The most common pathophysiological explanation for intestinal ischemia in these patients is the systemic hypo perfusion state and splanchnic vasoconstriction that lead to NOMI [13, 14]. In some studies, survivors of this complication have had surgical intervention earlier [5, 11]. However, early laparotomies do not necessarily mean survival in cases of extensive ischemia [23]. An alternative to laparotomy would be diagnostic laparoscopy [24]. Angiographically proven NOMI can also be treated with selective intra-arterial bolus injection and subsequent intra-arterial infusion of e.g. tolazoline, papaverine, or prostaglandin E2 [12, 20, 25]. In a recently published prospective study of 865 patients arterial angiography was performed if NOMI was suspected, with diagnosis of 78 cases of NOMI and 10 with unremarkable findings [26]. This is, however, a much higher incidence than is seen for clinically relevant mesenteric ischemia.

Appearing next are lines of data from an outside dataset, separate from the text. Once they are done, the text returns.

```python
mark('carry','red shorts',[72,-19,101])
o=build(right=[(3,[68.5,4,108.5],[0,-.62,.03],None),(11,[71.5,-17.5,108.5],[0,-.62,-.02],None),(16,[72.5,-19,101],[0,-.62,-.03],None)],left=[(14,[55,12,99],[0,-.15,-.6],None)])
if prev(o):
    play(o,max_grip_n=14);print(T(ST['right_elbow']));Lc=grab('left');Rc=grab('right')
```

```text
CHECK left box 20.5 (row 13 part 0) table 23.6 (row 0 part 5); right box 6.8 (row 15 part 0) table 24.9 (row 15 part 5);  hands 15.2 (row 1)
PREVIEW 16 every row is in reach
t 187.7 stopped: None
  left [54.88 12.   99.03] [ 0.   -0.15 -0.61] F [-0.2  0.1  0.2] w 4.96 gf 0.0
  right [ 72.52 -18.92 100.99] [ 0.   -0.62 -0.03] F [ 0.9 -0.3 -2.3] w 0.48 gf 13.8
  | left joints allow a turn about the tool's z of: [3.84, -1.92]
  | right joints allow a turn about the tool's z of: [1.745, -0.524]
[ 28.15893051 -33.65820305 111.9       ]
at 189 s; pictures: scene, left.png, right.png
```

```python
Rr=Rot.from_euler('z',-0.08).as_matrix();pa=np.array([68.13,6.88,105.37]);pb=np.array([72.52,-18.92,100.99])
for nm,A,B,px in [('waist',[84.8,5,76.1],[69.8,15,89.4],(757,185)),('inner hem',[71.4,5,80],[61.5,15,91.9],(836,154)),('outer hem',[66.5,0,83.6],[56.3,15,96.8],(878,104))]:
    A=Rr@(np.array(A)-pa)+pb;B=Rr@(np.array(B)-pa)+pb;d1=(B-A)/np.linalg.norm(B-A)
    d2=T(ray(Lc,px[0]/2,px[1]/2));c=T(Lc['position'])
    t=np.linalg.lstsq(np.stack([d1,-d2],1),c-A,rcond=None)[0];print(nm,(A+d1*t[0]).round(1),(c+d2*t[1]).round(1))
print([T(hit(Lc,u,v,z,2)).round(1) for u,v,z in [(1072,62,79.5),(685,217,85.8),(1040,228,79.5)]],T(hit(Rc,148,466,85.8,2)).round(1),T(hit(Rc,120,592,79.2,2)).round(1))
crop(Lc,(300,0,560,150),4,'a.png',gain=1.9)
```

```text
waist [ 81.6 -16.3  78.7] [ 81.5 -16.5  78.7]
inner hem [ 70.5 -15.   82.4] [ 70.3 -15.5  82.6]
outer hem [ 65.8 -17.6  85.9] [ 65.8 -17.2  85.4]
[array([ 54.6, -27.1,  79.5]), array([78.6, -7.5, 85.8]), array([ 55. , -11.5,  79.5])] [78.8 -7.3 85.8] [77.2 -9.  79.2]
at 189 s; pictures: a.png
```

Four patients in this patient material were subjected to negative laparotomies, and we analyzed differences, including in laboratory findings. No major differences were found between the groups, except that leucocyte count was higher for patients with intestinal ischemia, and the time to abdominal surgery tended to be longer for the patients with a negative laparotomy. Edwards et al. [27] concluded that no clinical, biochemical, or hematological marker has been shown to be discriminatory for ischemia, and plain radiography does not reliably diagnose mesenteric ischemia. Pathological laboratory findings such as elevated lactate are late presentations, as well as findings on CT such as mural enhancement and gas in the bowel wall. Larger studies are currently lacking to reliably advocate the routine clinical use of novel markers such as mucosal damage markers, e.g. intestinal fatty acid-binding protein [28].

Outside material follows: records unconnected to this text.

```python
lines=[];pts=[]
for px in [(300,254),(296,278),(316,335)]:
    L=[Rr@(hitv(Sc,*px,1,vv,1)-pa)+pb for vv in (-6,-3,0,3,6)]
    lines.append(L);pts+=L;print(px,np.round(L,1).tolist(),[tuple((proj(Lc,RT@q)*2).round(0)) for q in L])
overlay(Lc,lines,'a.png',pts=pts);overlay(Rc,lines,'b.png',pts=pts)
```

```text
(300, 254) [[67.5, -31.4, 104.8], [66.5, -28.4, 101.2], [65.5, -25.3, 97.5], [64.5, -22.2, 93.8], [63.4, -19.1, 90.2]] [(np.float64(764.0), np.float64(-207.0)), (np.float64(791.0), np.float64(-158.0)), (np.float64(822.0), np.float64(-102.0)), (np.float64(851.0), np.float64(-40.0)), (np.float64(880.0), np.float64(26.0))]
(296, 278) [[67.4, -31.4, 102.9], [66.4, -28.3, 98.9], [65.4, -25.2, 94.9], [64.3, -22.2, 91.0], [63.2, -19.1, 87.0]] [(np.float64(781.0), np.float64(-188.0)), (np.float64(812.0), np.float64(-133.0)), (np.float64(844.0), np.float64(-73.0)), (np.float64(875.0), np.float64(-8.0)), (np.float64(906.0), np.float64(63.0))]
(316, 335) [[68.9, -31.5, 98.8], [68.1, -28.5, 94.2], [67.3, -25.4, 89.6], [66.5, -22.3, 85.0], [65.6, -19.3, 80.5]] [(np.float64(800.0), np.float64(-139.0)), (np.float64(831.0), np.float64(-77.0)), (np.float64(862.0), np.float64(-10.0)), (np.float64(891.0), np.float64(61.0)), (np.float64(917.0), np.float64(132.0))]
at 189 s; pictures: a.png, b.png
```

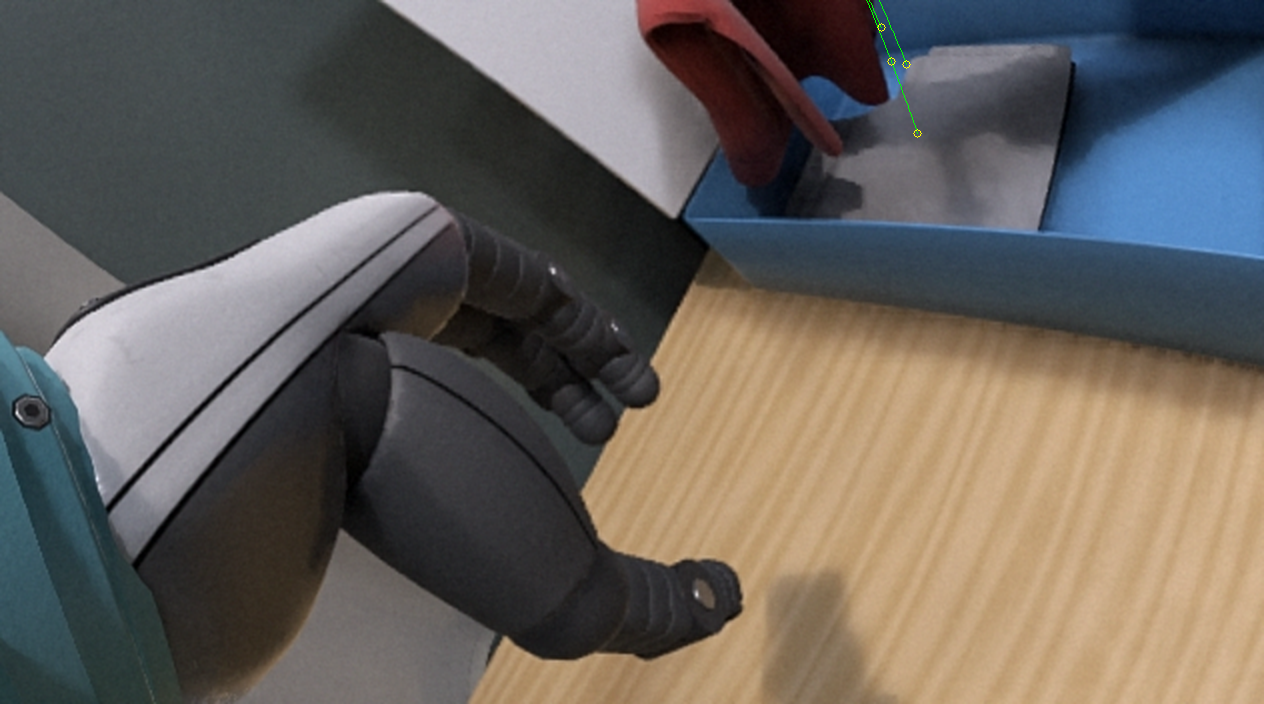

It has been suggested that patients should undergo routine endoscopic examination of the colon early after bypass and when clinically indicated [29]. In the present study, almost half of the patients underwent coloscopy, most of them with diagnostic findings. However, both radiological and endoscopic investigations are time consuming. Patients with a high index of suspicion of the diagnosis should therefore be taken directly to intervention.

The incidence of intestinal ischemia after cardiac surgery varies in the literature. The findings of the present study are in line with the observation of Allen et al. [18]. It is worth noting that a decrease in the incidence was seen during our study period. There was no obvious specific change in postoperative care, but regarding preoperative status, fewer patients with one of the identified preoperative risk factors - cardiogenic shock – had been subjected to emergency cardiac surgery during the last years. Instead, these patients were preferentially managed with percutaneous coronary intervention. We believe that this could explain the lower incidence to some extent.

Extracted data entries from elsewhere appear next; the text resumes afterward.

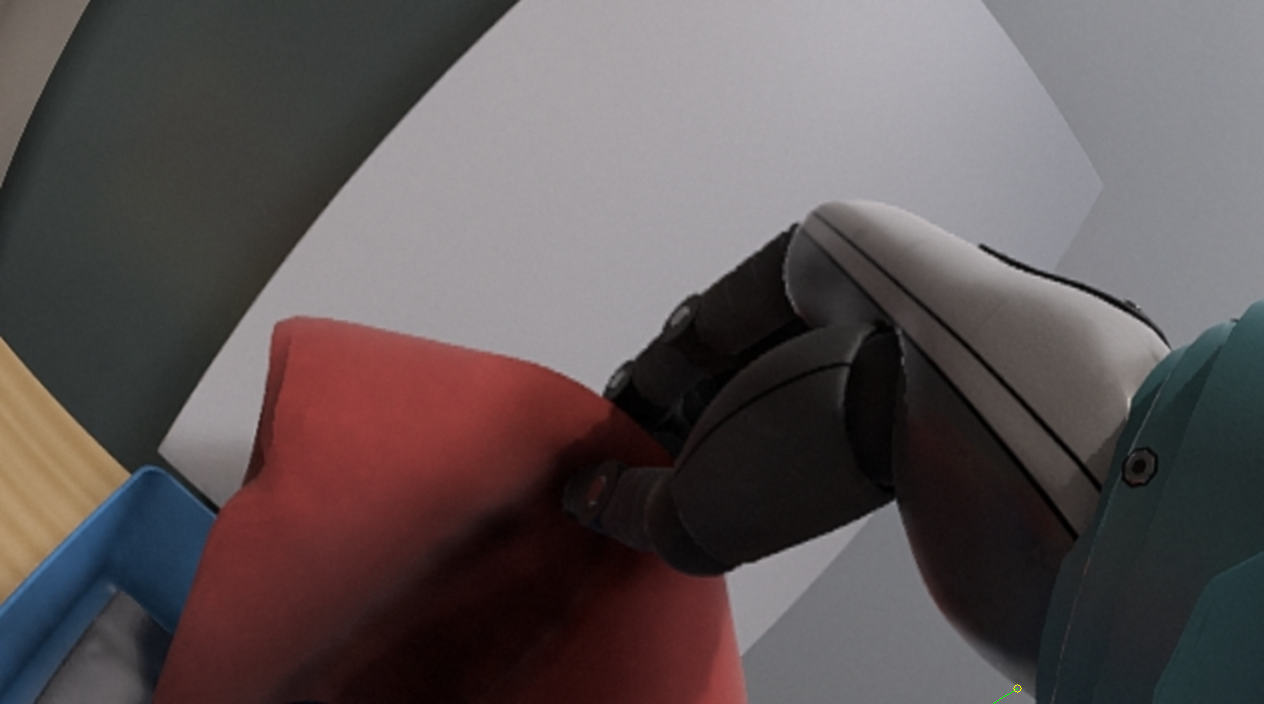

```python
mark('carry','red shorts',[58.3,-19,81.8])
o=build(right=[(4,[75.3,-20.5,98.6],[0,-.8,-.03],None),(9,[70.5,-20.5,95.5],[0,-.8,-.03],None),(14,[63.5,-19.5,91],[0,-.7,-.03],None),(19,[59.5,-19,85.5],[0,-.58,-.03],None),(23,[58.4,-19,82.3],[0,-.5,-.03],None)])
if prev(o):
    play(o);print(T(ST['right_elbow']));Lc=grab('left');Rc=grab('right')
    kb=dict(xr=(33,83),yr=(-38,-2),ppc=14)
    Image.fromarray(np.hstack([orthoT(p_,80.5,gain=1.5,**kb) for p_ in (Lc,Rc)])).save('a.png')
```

Some limitations that must be mentioned are those inherent in research based on large databases, including missing values and also a lack of warranted parameters, e.g. laboratory data. Since the diagnosis is infrequent, the numbers of patients with the complication are limited, which could mean that there is a risk of failing to identify parameters of importance.

Conclusions

We found intestinal ischemia after cardiac surgery to be an uncommon complication, but associated with a high mortality. In our struggle to find characteristics of patients at risk, we identified several risk factors, reflecting patients with a poor preoperative state and postoperative complications, including kidney failure, CVI, prolonged ventilator time, and the use of IABP. In future, we must continue our efforts to diagnose these patients earlier, to reduce mortality. The GICS score has proved to be a useful tool in this important task.